World Vision staff member works with teacher in school in Ghana

It's who we are

When a child is sponsored, their life is transformed. And that’s because child sponsorship works to empower their whole community, to create a place where children thrive. But what does that look like in real life? Meet the people of Afram Plains, Ghana and see how changing communities changes everything for kids.

What makes us who we are?

What is the one thing, more than any other, that takes all that we were born with and all that we could be, and turns it into who we become?

Sponsored child from Ghana
This is Prince, a child sponsored in  Afram Plains, Ghana. What will influence who Prince becomes?

 

Community.

It’s the people around us who shape us. Especially when we are children. School communities, faith communities, neighbourhood communities. Our family, and the people around them. Our teachers, pastors, classmates, the neighbour next door.

Other things are important too, of course. They are the things that we usually talk about when about it comes to Child Sponsorship. Access to water. Improved income and employment opportunities. Access to education. Or healthcare.
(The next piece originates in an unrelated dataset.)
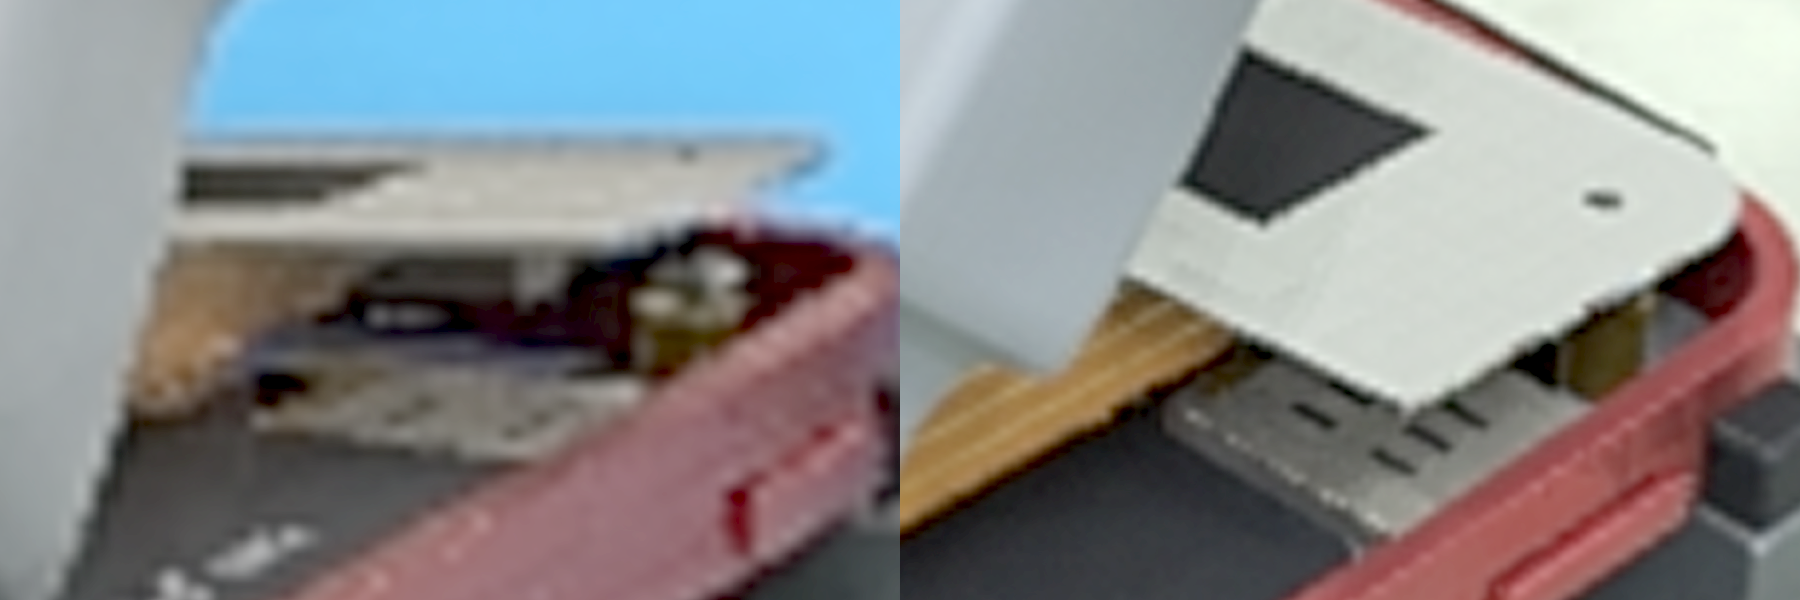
COVID-19 has shown exactly how critical these essential services are for communities, families and children to find their way through a crisis.

Child at community water pump in Ghana
Through World Vision, this water pump in Ghana will serve this community by providing access to fresh, clean water to its future generations for years to come.

 

But Child Sponsorship is much more than a way of providing essential support. Being a sponsor of World Vision programmes is powerful because it is all about empowering children, their families – and their communities to own and make their own change. It’s the bringing together of all of these elements which shape a stronger child, from the inside out. Communities matter – COVID-19 has reminded us just how much.

Teacher in school in Ghana with her students

The question is how?

Just ask Faustina Nyarko (pictured before COVID-19), a teacher at Semenhyia Presbyterian Primary School. She’s seen kids from her class among the 18,754 children in Afram Plains turning up faithfully after school (when not closed because of COVID-19) for extra reading classes that child sponsors enable.

 “Child Sponsorship programming creates an amazing environment for all involved in the learning process – even those who are not sponsored. World Vision’s interventions have helped the children develop so much, I can’t believe it. Had it not been for that support, I truly believe the children wouldn’t have so much interest in attending school regularly and wouldn’t see the importance of education.”

community health worker in Ghana speaks with woman in clinkc

Or ask Alexander Debrah, Afram Plains’ Community Health Nurse. He’s one of the health workers whose professional skills have been boosted through training organised by our work in the community.

“Thanks to the training and education sessions, we are seeing a drop in diarrhea, malaria, coughs and other communicable diseases. I have learnt a lot and been able to both personally and professionally develop myself because World Vision encouraged me to attend the sessions.”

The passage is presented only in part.